Ленты на венке блестели от влаги. Люди подходили, говорили бесполезные слова и спешили скрыться от дождя и от чужой скорби. Она отыскала глазами сына. Рядом стояла девушка с волосами до плеч и что-то говорила, опустив глаза: Настя.
Вспомнился не газетный заголовок, а фраза Германа, сказанная в поезде: «Пожилые родители должны вовремя уходить, чтобы дети почувствовали себя взрослыми».
2
Письменный стол отец приобрел сразу после переезда из коммуналки, но Карл не помнил, чтобы он сидел за ним. Или не замечал? Настольная лампа с мраморным подножием, тяжелая граненая пепельница – мать отмыла ее до хрустального блеска, – стеклянная чернильница с откидывающейся бронзовой крышечкой – все это почему-то выглядело таким привычным, словно всегда стояло на письменном столе, так недавно появившемся.

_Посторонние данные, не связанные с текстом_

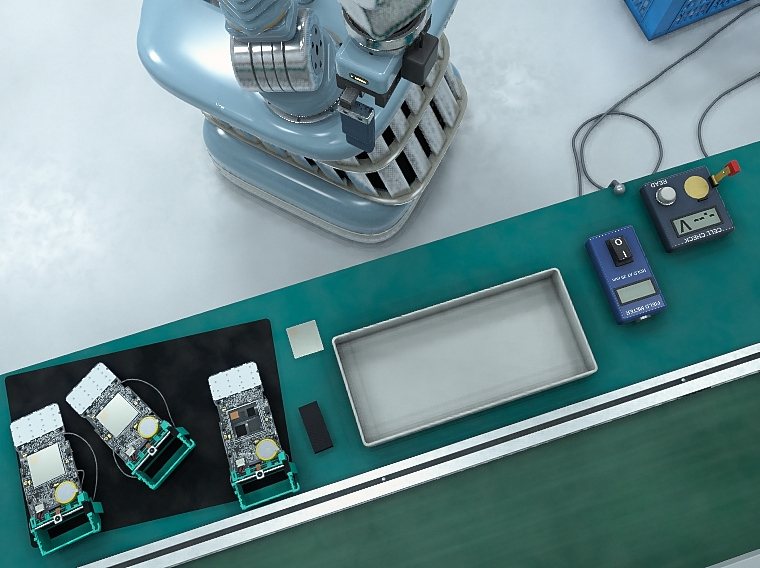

Знакомые наручные часы на коричневом кожаном ремешке – выпуклом, хранящем форму отцовского запястья, – праздно лежали рядом с лампой. Маленькая стрелка показывала «12», большая почти дотянулась. Часы стояли, и как только он начал крутить колесико завода, секундная стрелка обрадованно заторопилась.
Теперь письменный стол принадлежал Карлу, так же как и отцовский перстень, который обхватывал левый мизинец и словно был создан для того, чтобы крутить его, если б только что-то вдруг не подступало к горлу, и тогда он старался не встречаться взглядом с матерью.
Сегодня матери дома не было. Вместо того чтобы бессмысленно ходить по квартире или кинуться на кладбище, Лариса поехала на работу. Зная мать, Карлушка понимал, что для нее сейчас легче и нужнее возиться с рассадой, готовить лунки – что они еще там делают в Ботаническом саду? – чем взять в руки отцовскую чашку или подойти к его столу. Он читал, что у какого-то племени есть обычай собрать все вещи умершего и сжечь. Взгляд упал на перстень. Невозможно было представить себе, что он превратится в закопченный плевочек металла. Медленно повертел перстень и выдвинул верхний ящик стола.
Деревянная сигарная коробка с яркими картинками на крышке и пузатыми буквами HABANA, синяя записная книжка – отец всегда носил ее в кармане пиджака – и… маленький черный резиновый мячик, выкатившийся из дальнего угла так резво, словно возник из памяти Карла и отбросил его на двадцать лет назад, в веселое летнее утро, где отец, молодой и стройный, кричит: «Лови!» – и мячик летит, обгоняя Карлушку, тонет в яркой густой траве, а он, запыхавшись, раздвигает шелковистую зелень и с торжеством приносит отцу трофей – черный мячик с красной поперечной полоской, блестящий от росы. «Лови!» – кричит теперь он и кидает мячик со всей силы, но отец смеясь перехватывает его на лету. Поодаль стоит Пик, черный пес, с вожделением глядя на мячик, и хвост его напряженно ходит из стороны в сторону.